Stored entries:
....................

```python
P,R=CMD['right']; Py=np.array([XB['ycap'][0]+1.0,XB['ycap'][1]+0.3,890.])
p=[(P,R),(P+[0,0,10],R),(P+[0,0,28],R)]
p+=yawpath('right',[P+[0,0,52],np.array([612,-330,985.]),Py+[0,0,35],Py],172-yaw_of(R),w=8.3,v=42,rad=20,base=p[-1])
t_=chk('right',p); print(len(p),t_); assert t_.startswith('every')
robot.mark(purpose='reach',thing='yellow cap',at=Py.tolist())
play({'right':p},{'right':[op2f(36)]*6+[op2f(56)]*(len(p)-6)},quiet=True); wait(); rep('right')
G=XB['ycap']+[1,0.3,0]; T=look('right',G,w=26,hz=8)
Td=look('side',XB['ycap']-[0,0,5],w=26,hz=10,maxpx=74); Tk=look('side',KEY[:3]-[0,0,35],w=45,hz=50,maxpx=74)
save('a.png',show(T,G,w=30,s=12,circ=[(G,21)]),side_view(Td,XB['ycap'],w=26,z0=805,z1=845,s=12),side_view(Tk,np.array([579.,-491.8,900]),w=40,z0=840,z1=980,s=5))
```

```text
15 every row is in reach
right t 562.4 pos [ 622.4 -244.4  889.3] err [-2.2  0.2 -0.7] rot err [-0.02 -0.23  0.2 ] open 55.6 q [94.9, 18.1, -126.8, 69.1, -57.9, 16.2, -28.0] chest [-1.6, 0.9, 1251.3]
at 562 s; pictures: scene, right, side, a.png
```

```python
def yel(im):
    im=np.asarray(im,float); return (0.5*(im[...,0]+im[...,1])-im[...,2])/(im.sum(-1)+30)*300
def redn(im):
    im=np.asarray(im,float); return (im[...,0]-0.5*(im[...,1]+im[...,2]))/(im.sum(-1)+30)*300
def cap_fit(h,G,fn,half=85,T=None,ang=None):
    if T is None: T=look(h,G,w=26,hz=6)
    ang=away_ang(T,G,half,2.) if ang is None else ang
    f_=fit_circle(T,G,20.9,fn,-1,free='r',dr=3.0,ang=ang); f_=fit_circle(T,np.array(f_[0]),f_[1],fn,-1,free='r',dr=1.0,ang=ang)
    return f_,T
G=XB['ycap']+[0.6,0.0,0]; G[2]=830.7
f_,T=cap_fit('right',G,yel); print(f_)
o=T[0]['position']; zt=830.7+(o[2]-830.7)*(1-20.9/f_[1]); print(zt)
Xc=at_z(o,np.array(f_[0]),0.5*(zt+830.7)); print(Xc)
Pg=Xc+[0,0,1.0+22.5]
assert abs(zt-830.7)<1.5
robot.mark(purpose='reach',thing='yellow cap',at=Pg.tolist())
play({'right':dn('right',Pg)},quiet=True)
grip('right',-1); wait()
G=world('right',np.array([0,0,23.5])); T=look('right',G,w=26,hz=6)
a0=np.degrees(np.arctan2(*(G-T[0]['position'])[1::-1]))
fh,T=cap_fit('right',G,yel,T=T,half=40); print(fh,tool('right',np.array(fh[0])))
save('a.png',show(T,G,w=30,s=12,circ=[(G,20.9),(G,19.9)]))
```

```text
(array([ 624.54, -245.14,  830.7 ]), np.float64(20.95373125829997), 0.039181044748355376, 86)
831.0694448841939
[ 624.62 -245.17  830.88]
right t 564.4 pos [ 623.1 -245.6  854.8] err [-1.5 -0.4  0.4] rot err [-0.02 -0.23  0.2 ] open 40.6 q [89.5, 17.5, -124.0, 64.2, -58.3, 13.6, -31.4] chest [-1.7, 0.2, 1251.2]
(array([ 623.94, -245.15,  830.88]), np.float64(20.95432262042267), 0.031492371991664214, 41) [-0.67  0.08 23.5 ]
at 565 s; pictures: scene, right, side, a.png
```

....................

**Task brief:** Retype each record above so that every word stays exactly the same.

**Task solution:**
```python
P,R=CMD['right']; Py=np.array([XB['ycap'][0]+1.0,XB['ycap'][1]+0.3,890.])
p=[(P,R),(P+[0,0,10],R),(P+[0,0,28],R)]
p+=yawpath('right',[P+[0,0,52],np.array([612,-330,985.]),Py+[0,0,35],Py],172-yaw_of(R),w=8.3,v=42,rad=20,base=p[-1])
t_=chk('right',p); print(len(p),t_); assert t_.startswith('every')
robot.mark(purpose='reach',thing='yellow cap',at=Py.tolist())
play({'right':p},{'right':[op2f(36)]*6+[op2f(56)]*(len(p)-6)},quiet=True); wait(); rep('right')
G=XB['ycap']+[1,0.3,0]; T=look('right',G,w=26,hz=8)
Td=look('side',XB['ycap']-[0,0,5],w=26,hz=10,maxpx=74); Tk=look('side',KEY[:3]-[0,0,35],w=45,hz=50,maxpx=74)
save('a.png',show(T,G,w=30,s=12,circ=[(G,21)]),side_view(Td,XB['ycap'],w=26,z0=805,z1=845,s=12),side_view(Tk,np.array([579.,-491.8,900]),w=40,z0=840,z1=980,s=5))
```

```text
15 every row is in reach
right t 562.4 pos [ 622.4 -244.4  889.3] err [-2.2  0.2 -0.7] rot err [-0.02 -0.23  0.2 ] open 55.6 q [94.9, 18.1, -126.8, 69.1, -57.9, 16.2, -28.0] chest [-1.6, 0.9, 1251.3]
at 562 s; pictures: scene, right, side, a.png
```

```python
def yel(im):
    im=np.asarray(im,float); return (0.5*(im[...,0]+im[...,1])-im[...,2])/(im.sum(-1)+30)*300
def redn(im):
    im=np.asarray(im,float); return (im[...,0]-0.5*(im[...,1]+im[...,2]))/(im.sum(-1)+30)*300
def cap_fit(h,G,fn,half=85,T=None,ang=None):
    if T is None: T=look(h,G,w=26,hz=6)
    ang=away_ang(T,G,half,2.) if ang is None else ang
    f_=fit_circle(T,G,20.9,fn,-1,free='r',dr=3.0,ang=ang); f_=fit_circle(T,np.array(f_[0]),f_[1],fn,-1,free='r',dr=1.0,ang=ang)
    return f_,T
G=XB['ycap']+[0.6,0.0,0]; G[2]=830.7
f_,T=cap_fit('right',G,yel); print(f_)
o=T[0]['position']; zt=830.7+(o[2]-830.7)*(1-20.9/f_[1]); print(zt)
Xc=at_z(o,np.array(f_[0]),0.5*(zt+830.7)); print(Xc)
Pg=Xc+[0,0,1.0+22.5]
assert abs(zt-830.7)<1.5
robot.mark(purpose='reach',thing='yellow cap',at=Pg.tolist())
play({'right':dn('right',Pg)},quiet=True)
grip('right',-1); wait()
G=world('right',np.array([0,0,23.5])); T=look('right',G,w=26,hz=6)
a0=np.degrees(np.arctan2(*(G-T[0]['position'])[1::-1]))
fh,T=cap_fit('right',G,yel,T=T,half=40); print(fh,tool('right',np.array(fh[0])))
save('a.png',show(T,G,w=30,s=12,circ=[(G,20.9),(G,19.9)]))
```

```text
(array([ 624.54, -245.14,  830.7 ]), np.float64(20.95373125829997), 0.039181044748355376, 86)
831.0694448841939
[ 624.62 -245.17  830.88]
right t 564.4 pos [ 623.1 -245.6  854.8] err [-1.5 -0.4  0.4] rot err [-0.02 -0.23  0.2 ] open 40.6 q [89.5, 17.5, -124.0, 64.2, -58.3, 13.6, -31.4] chest [-1.7, 0.2, 1251.2]
(array([ 623.94, -245.15,  830.88]), np.float64(20.95432262042267), 0.031492371991664214, 41) [-0.67  0.08 23.5 ]
at 565 s; pictures: scene, right, side, a.png
```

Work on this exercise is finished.